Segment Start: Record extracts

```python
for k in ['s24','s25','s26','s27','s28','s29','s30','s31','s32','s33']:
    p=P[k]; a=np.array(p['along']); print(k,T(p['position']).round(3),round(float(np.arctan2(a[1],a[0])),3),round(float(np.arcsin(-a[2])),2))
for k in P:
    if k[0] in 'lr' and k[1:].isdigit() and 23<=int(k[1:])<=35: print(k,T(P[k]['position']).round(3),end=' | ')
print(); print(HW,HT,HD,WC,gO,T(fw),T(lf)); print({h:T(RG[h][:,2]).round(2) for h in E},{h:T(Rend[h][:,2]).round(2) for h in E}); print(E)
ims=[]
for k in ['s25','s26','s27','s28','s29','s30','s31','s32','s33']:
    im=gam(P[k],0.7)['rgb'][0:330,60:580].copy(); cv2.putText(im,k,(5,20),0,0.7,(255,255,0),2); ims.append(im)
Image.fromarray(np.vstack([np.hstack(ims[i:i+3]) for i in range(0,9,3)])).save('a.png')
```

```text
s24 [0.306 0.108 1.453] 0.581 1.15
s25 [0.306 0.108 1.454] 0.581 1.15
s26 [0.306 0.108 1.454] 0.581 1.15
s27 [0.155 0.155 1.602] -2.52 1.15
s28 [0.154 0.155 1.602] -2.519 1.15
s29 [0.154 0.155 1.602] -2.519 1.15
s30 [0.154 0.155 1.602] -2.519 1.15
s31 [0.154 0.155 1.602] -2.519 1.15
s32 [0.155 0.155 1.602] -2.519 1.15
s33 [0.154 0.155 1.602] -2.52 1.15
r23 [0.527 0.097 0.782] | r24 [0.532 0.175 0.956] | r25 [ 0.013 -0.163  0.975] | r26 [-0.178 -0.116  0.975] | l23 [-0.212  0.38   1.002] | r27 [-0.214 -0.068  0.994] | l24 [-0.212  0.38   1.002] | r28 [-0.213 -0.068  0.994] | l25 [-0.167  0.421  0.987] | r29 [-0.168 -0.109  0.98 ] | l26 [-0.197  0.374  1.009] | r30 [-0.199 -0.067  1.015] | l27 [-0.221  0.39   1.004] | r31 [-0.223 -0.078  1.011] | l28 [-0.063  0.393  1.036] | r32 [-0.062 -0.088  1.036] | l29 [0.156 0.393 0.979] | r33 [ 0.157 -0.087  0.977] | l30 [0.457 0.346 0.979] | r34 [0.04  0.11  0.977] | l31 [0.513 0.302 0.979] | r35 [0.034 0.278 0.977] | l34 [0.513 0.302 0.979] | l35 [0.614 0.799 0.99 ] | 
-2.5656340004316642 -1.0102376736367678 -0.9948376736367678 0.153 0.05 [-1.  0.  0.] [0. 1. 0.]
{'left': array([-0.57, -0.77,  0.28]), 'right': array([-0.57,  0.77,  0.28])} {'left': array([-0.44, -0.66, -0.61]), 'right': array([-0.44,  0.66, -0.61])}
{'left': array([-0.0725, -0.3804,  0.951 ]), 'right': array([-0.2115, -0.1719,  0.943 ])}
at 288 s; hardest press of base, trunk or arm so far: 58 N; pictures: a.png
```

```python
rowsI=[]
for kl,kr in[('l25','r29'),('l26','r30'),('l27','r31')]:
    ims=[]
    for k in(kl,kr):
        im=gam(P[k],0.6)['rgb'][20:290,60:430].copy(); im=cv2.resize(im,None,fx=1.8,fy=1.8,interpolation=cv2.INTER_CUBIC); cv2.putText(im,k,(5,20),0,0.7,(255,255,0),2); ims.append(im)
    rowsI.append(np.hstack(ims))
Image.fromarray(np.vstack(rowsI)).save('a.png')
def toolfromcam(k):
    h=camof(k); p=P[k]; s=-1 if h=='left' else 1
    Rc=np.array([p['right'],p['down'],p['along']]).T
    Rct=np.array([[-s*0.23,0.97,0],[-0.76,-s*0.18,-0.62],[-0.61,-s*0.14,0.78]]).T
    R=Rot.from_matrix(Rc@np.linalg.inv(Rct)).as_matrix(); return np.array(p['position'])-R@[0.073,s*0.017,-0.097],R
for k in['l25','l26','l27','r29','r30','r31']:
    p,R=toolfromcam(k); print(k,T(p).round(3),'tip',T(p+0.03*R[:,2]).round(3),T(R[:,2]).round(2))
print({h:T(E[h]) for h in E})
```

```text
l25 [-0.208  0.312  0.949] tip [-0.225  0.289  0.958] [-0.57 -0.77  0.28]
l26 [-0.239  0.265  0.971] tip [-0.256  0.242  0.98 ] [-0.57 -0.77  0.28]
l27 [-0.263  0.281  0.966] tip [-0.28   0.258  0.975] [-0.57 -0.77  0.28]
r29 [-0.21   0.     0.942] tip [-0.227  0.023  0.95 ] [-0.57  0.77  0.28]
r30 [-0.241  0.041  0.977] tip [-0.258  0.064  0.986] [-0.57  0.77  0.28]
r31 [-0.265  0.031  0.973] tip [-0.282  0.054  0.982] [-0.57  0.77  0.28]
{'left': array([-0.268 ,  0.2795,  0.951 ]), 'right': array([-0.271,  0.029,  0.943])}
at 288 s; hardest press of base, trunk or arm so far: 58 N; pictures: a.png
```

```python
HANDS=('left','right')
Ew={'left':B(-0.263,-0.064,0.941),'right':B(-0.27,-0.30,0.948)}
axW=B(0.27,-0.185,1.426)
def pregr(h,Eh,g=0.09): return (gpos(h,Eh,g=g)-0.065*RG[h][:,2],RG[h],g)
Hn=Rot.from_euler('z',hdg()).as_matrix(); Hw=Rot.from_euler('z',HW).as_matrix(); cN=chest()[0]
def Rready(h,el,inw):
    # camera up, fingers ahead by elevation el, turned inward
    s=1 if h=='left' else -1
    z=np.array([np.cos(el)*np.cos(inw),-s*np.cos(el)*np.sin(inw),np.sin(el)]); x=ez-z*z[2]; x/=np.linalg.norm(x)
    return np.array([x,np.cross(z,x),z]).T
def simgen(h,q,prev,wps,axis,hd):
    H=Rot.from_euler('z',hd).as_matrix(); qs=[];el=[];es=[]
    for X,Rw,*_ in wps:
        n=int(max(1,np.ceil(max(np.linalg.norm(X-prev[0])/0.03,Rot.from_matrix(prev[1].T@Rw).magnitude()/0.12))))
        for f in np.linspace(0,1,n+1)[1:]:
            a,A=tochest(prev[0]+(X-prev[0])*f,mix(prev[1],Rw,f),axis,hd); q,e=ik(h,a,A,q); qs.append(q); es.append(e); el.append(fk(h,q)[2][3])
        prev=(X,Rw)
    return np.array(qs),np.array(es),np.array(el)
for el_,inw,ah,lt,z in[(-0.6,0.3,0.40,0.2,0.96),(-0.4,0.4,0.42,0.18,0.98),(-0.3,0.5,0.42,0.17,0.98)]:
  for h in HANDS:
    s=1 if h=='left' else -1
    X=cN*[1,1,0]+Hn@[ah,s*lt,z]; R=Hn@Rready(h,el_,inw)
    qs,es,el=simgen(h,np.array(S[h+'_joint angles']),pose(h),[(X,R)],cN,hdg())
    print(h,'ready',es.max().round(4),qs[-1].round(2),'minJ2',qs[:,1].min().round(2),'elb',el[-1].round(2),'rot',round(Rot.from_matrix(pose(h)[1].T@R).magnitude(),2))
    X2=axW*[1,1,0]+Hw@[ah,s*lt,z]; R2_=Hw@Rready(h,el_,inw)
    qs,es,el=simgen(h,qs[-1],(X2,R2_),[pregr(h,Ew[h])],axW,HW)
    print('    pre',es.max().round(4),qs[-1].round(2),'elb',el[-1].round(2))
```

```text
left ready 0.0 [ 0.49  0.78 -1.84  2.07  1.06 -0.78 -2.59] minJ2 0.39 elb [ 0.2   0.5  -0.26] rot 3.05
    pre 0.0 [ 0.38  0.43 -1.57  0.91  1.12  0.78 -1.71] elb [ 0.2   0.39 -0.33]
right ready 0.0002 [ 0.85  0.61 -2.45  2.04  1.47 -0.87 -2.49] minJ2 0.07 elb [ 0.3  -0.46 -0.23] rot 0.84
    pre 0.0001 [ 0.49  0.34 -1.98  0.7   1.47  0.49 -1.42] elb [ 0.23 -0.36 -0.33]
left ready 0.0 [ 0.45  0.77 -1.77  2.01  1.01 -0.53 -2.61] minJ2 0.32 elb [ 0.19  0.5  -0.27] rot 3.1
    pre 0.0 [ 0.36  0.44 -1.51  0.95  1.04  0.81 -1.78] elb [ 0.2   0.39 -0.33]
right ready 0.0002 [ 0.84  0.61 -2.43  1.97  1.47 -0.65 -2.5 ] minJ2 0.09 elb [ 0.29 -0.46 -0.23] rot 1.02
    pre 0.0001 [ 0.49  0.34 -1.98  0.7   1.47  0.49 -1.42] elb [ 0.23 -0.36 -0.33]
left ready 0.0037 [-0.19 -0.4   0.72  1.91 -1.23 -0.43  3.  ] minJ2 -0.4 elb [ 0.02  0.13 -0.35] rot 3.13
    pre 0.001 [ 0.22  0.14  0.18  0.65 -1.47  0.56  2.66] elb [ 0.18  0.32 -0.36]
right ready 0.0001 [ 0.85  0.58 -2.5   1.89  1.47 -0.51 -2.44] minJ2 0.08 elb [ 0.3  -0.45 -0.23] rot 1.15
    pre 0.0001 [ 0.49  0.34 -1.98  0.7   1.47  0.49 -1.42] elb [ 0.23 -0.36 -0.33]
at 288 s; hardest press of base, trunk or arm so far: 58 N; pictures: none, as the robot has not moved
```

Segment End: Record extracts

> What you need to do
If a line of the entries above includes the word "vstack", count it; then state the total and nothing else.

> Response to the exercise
2